Why we are flat-footed and cannot resist the tsuna
The Church is paralyzed because the Church is complicit and hardhearted when it comes to divorce and divorce /remarriage.

There is an provocative article titled "How Christian Have Partnered with Gays to attack Marriage" by Ronald Sider. He holds the Church responsible for the tsumani. I agree.

And our adversary is penetrating our already broken down walls in the area of marriage because we are unwilling to look at the damage we ourselves have caused and take responsibility. Only when we are walking in faith and obedience can we be protected.

We are impotent and therefore vulnerable not because of "them," but because of us.

Sometimes we address the edges of the issue by saying that we need to be more faithful in our marriages. I was very encouraged by a past Breakpoint article titled "Mum's the Word on Divorce" and the article it referred to: "Divorce - The Scandal of the Evangelical Conscience."

But there is a very loud silence on the heart of the matter: We do not please God when we divorce and when we remarry.

We are not to divorce, but if we do, we are not to remarry. That is very explicit in Scripture.

That may not please us, but it pleases God.
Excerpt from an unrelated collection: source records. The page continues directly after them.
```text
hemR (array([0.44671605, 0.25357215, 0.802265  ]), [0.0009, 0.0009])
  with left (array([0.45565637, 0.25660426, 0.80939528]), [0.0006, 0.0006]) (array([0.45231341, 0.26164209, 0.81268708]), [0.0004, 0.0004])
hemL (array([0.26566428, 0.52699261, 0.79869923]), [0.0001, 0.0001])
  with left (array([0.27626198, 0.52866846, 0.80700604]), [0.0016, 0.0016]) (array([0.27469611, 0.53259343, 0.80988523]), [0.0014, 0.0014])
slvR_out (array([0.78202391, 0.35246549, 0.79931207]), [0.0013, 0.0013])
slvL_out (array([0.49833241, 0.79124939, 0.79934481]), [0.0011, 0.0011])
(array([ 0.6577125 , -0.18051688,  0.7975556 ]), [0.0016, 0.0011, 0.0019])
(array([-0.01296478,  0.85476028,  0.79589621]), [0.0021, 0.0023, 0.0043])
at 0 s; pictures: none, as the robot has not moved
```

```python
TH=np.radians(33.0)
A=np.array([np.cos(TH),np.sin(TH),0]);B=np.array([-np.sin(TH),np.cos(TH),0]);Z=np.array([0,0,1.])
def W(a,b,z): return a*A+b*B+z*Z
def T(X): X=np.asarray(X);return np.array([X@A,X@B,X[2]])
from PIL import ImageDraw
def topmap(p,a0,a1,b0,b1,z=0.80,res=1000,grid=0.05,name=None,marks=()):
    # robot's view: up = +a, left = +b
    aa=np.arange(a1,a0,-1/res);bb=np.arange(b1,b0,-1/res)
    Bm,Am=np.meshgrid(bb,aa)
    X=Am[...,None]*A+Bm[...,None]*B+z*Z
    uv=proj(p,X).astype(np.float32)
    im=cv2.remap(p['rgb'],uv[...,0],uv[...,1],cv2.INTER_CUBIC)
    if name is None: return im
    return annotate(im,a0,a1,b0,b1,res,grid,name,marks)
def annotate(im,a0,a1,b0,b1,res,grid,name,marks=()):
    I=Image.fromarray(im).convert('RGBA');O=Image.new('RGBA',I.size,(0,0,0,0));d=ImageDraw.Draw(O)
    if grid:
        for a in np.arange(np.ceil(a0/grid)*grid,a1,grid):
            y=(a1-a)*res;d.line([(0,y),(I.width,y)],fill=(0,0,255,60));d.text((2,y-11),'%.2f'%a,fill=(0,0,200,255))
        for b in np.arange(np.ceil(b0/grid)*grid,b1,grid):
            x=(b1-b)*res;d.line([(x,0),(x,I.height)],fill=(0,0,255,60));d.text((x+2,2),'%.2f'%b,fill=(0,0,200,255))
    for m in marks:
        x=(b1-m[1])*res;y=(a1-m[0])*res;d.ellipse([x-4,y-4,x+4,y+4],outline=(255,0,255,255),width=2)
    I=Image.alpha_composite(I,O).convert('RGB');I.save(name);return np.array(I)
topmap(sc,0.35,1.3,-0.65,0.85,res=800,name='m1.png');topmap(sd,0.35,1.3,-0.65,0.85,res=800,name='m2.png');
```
We cannot be a follower of Jesus if we are seek to please ourselves instead.

In the last 2000 years there has been a continuum of man's interpretations/deletions/additions of Scripture to undermine God's will and justify man's desires.

And, once again, Breakpoint had an article "Only a Revived Church Can Revive Society." Excellent and spot on.
It said, "Unless we the church, His people, decide and act, nothing will happen...Politics is the art of the possible. Its power to legislate good laws are limited by whatever the current mood of society happens to be. Only a revival of faith in the living God can change the mood of society, and only a revived church can bring that about. It has happened many times in the past...'If my people, who are called by my name, shall humble themselves and pray, and seek my face, and turn from their wicked ways; then will I hear from heaven, and forgive their sin, and will heal their land."
2 Chronicles 7:14.

That's the good news. It's us. We can't change "them." But we can change us!

What was meant for evil can be used for good. An unavoidable humbling is here. Either we can repent and experience and extend emotional, relational healing and peace with God, or we can resist and be swept away by the tsunami.

There are Scriptural examples of both.